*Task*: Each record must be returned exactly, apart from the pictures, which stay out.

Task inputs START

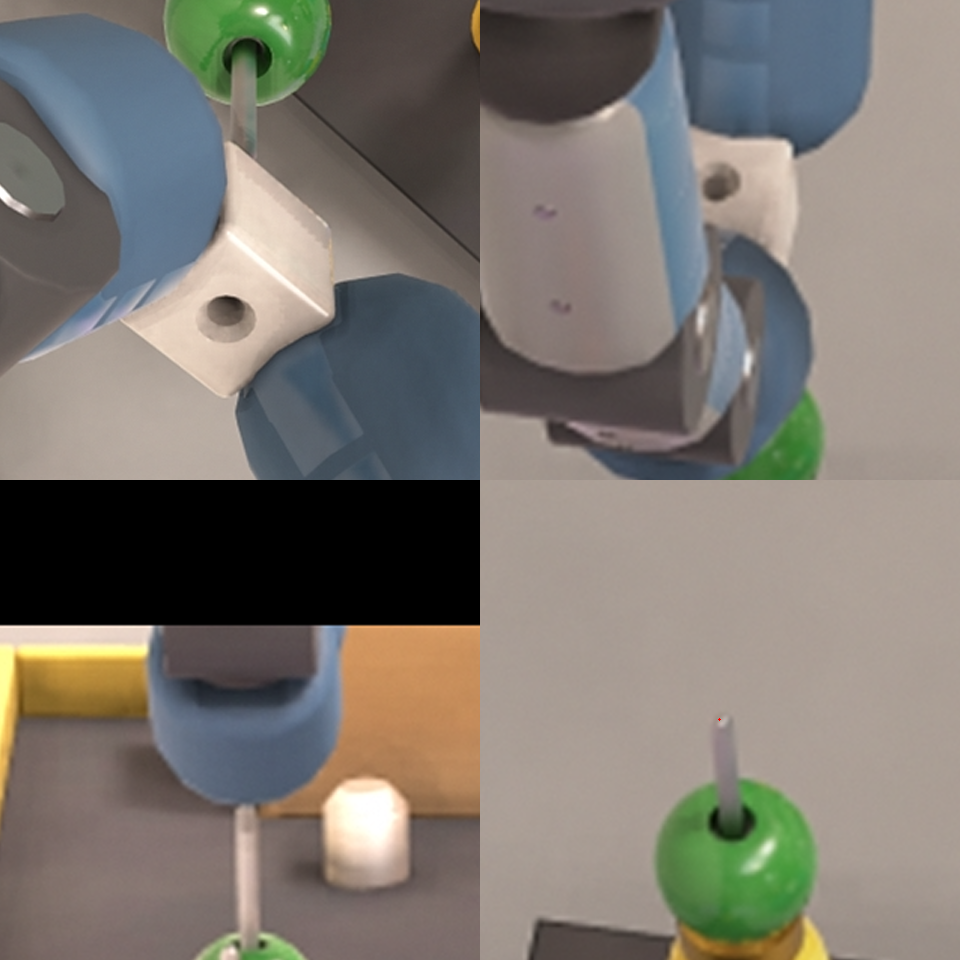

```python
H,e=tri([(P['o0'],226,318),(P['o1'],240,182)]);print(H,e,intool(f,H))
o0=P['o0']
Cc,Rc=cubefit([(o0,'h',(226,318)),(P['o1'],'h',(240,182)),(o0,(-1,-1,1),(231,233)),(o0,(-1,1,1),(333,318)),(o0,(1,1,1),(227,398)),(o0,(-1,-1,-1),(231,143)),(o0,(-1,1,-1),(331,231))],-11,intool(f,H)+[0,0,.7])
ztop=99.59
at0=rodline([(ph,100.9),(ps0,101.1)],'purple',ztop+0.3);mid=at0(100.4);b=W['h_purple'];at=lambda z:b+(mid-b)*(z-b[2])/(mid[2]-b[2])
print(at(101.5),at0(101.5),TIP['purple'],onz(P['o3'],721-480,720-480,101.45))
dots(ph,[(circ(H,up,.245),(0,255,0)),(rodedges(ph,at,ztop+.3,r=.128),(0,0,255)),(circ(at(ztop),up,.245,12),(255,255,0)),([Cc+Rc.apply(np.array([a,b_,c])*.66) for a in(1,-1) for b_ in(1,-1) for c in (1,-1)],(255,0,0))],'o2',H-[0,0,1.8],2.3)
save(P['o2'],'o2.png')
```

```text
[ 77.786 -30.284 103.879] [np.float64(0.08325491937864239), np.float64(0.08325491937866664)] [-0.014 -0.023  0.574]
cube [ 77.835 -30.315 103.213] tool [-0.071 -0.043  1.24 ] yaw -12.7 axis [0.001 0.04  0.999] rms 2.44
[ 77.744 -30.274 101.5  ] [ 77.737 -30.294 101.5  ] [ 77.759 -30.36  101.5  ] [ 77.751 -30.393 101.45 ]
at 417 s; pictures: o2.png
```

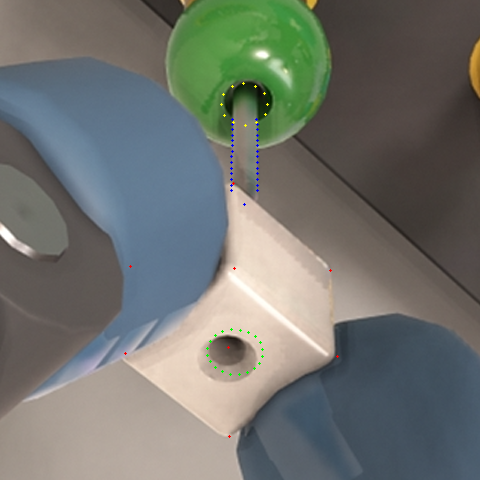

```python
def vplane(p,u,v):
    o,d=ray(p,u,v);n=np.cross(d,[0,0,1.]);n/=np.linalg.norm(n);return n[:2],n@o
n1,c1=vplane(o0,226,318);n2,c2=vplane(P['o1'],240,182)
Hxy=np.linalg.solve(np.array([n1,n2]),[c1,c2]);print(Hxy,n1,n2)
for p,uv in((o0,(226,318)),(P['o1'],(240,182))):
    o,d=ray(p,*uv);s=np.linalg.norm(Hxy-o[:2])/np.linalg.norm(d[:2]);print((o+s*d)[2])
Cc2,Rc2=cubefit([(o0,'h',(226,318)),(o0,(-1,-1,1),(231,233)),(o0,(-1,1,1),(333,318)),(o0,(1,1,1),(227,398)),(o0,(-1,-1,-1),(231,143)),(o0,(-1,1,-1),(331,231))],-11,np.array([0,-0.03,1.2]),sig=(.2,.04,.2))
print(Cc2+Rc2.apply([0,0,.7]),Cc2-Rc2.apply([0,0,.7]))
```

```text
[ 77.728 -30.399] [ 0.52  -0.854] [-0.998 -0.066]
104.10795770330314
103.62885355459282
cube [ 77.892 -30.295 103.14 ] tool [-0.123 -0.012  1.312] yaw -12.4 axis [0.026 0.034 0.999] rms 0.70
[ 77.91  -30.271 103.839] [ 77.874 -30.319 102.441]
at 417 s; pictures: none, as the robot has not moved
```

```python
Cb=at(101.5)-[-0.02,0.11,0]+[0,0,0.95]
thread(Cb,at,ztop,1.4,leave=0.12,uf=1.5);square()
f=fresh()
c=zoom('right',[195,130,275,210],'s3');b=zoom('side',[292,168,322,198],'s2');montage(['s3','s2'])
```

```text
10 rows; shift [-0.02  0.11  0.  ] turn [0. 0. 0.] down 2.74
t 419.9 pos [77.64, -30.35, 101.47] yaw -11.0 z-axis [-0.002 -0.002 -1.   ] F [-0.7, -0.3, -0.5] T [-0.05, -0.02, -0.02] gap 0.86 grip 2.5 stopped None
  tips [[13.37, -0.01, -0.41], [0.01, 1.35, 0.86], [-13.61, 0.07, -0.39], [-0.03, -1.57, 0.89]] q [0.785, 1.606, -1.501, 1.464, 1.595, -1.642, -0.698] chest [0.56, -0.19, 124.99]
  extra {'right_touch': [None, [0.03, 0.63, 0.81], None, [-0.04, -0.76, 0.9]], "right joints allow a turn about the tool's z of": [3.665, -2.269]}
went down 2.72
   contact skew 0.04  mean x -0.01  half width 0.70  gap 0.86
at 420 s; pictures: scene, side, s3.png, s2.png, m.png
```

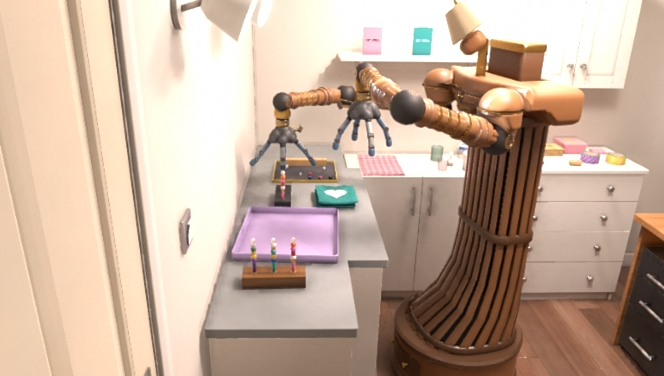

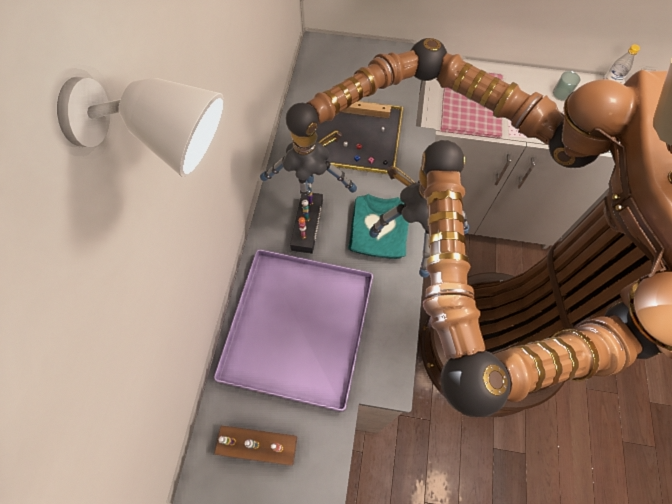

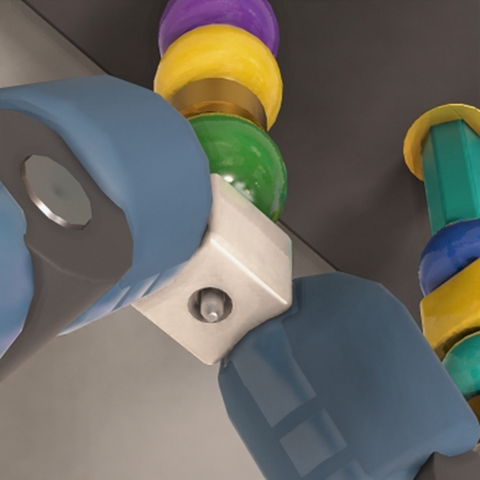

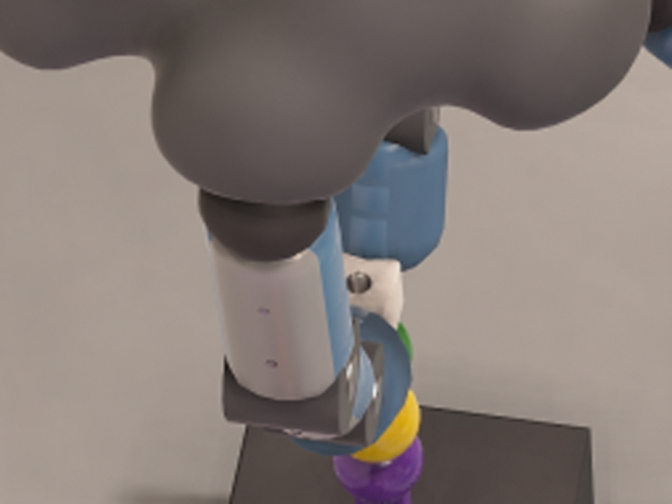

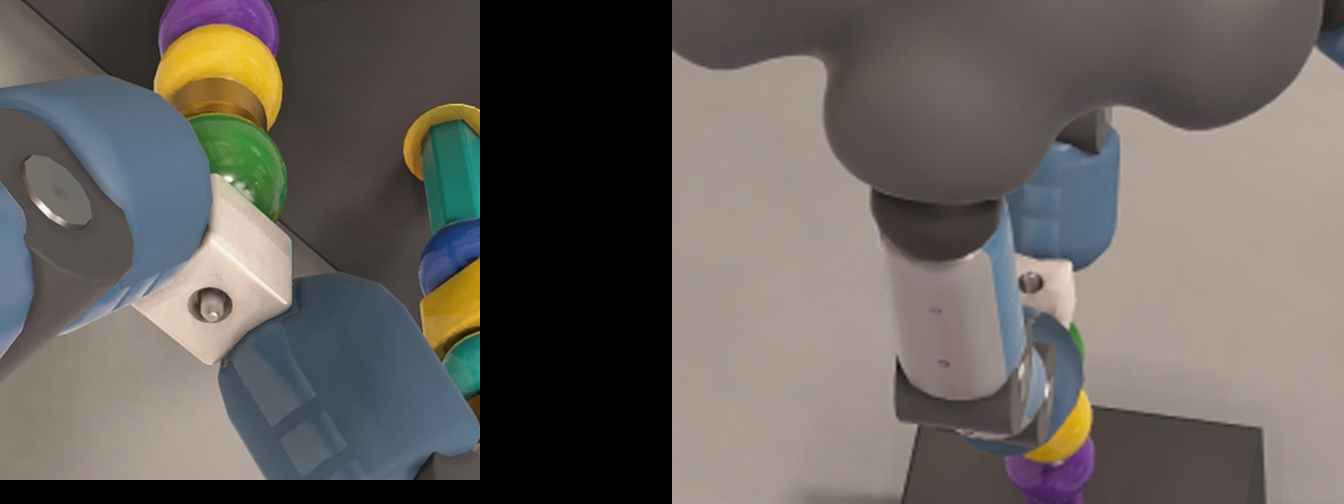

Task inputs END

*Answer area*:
```python
H,e=tri([(P['o0'],226,318),(P['o1'],240,182)]);print(H,e,intool(f,H))
o0=P['o0']
Cc,Rc=cubefit([(o0,'h',(226,318)),(P['o1'],'h',(240,182)),(o0,(-1,-1,1),(231,233)),(o0,(-1,1,1),(333,318)),(o0,(1,1,1),(227,398)),(o0,(-1,-1,-1),(231,143)),(o0,(-1,1,-1),(331,231))],-11,intool(f,H)+[0,0,.7])
ztop=99.59
at0=rodline([(ph,100.9),(ps0,101.1)],'purple',ztop+0.3);mid=at0(100.4);b=W['h_purple'];at=lambda z:b+(mid-b)*(z-b[2])/(mid[2]-b[2])
print(at(101.5),at0(101.5),TIP['purple'],onz(P['o3'],721-480,720-480,101.45))
dots(ph,[(circ(H,up,.245),(0,255,0)),(rodedges(ph,at,ztop+.3,r=.128),(0,0,255)),(circ(at(ztop),up,.245,12),(255,255,0)),([Cc+Rc.apply(np.array([a,b_,c])*.66) for a in(1,-1) for b_ in(1,-1) for c in (1,-1)],(255,0,0))],'o2',H-[0,0,1.8],2.3)
save(P['o2'],'o2.png')
```

```text
[ 77.786 -30.284 103.879] [np.float64(0.08325491937864239), np.float64(0.08325491937866664)] [-0.014 -0.023  0.574]
cube [ 77.835 -30.315 103.213] tool [-0.071 -0.043  1.24 ] yaw -12.7 axis [0.001 0.04  0.999] rms 2.44
[ 77.744 -30.274 101.5  ] [ 77.737 -30.294 101.5  ] [ 77.759 -30.36  101.5  ] [ 77.751 -30.393 101.45 ]
at 417 s; pictures: o2.png
```


```python
def vplane(p,u,v):
    o,d=ray(p,u,v);n=np.cross(d,[0,0,1.]);n/=np.linalg.norm(n);return n[:2],n@o
n1,c1=vplane(o0,226,318);n2,c2=vplane(P['o1'],240,182)
Hxy=np.linalg.solve(np.array([n1,n2]),[c1,c2]);print(Hxy,n1,n2)
for p,uv in((o0,(226,318)),(P['o1'],(240,182))):
    o,d=ray(p,*uv);s=np.linalg.norm(Hxy-o[:2])/np.linalg.norm(d[:2]);print((o+s*d)[2])
Cc2,Rc2=cubefit([(o0,'h',(226,318)),(o0,(-1,-1,1),(231,233)),(o0,(-1,1,1),(333,318)),(o0,(1,1,1),(227,398)),(o0,(-1,-1,-1),(231,143)),(o0,(-1,1,-1),(331,231))],-11,np.array([0,-0.03,1.2]),sig=(.2,.04,.2))
print(Cc2+Rc2.apply([0,0,.7]),Cc2-Rc2.apply([0,0,.7]))
```

```text
[ 77.728 -30.399] [ 0.52  -0.854] [-0.998 -0.066]
104.10795770330314
103.62885355459282
cube [ 77.892 -30.295 103.14 ] tool [-0.123 -0.012  1.312] yaw -12.4 axis [0.026 0.034 0.999] rms 0.70
[ 77.91  -30.271 103.839] [ 77.874 -30.319 102.441]
at 417 s; pictures: none, as the robot has not moved
```

```python
Cb=at(101.5)-[-0.02,0.11,0]+[0,0,0.95]
thread(Cb,at,ztop,1.4,leave=0.12,uf=1.5);square()
f=fresh()
c=zoom('right',[195,130,275,210],'s3');b=zoom('side',[292,168,322,198],'s2');montage(['s3','s2'])
```

```text
10 rows; shift [-0.02  0.11  0.  ] turn [0. 0. 0.] down 2.74
t 419.9 pos [77.64, -30.35, 101.47] yaw -11.0 z-axis [-0.002 -0.002 -1.   ] F [-0.7, -0.3, -0.5] T [-0.05, -0.02, -0.02] gap 0.86 grip 2.5 stopped None
  tips [[13.37, -0.01, -0.41], [0.01, 1.35, 0.86], [-13.61, 0.07, -0.39], [-0.03, -1.57, 0.89]] q [0.785, 1.606, -1.501, 1.464, 1.595, -1.642, -0.698] chest [0.56, -0.19, 124.99]
  extra {'right_touch': [None, [0.03, 0.63, 0.81], None, [-0.04, -0.76, 0.9]], "right joints allow a turn about the tool's z of": [3.665, -2.269]}
went down 2.72
   contact skew 0.04  mean x -0.01  half width 0.70  gap 0.86
at 420 s; pictures: scene, side, s3.png, s2.png, m.png
```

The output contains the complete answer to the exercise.